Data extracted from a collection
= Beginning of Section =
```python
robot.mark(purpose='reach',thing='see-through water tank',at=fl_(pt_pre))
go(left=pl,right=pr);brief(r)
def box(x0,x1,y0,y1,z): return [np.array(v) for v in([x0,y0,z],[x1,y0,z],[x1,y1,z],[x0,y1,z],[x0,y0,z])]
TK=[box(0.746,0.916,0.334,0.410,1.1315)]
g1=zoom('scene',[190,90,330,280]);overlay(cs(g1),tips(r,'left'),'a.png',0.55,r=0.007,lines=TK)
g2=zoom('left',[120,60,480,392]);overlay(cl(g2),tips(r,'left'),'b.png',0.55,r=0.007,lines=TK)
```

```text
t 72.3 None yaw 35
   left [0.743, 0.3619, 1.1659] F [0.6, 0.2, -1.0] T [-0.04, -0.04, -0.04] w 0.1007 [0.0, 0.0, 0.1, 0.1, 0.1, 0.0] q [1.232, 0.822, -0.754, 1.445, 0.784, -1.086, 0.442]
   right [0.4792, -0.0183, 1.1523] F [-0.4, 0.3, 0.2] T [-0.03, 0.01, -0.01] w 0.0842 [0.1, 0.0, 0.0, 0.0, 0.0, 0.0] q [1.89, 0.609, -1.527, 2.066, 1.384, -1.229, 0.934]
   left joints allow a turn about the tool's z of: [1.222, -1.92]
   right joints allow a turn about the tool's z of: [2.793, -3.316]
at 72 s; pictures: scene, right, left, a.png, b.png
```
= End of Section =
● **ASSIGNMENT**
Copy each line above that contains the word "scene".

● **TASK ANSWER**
g1=zoom('scene',[190,90,330,280]);overlay(cs(g1),tips(r,'left'),'a.png',0.55,r=0.007,lines=TK)
at 72 s; pictures: scene, right, left, a.png, b.png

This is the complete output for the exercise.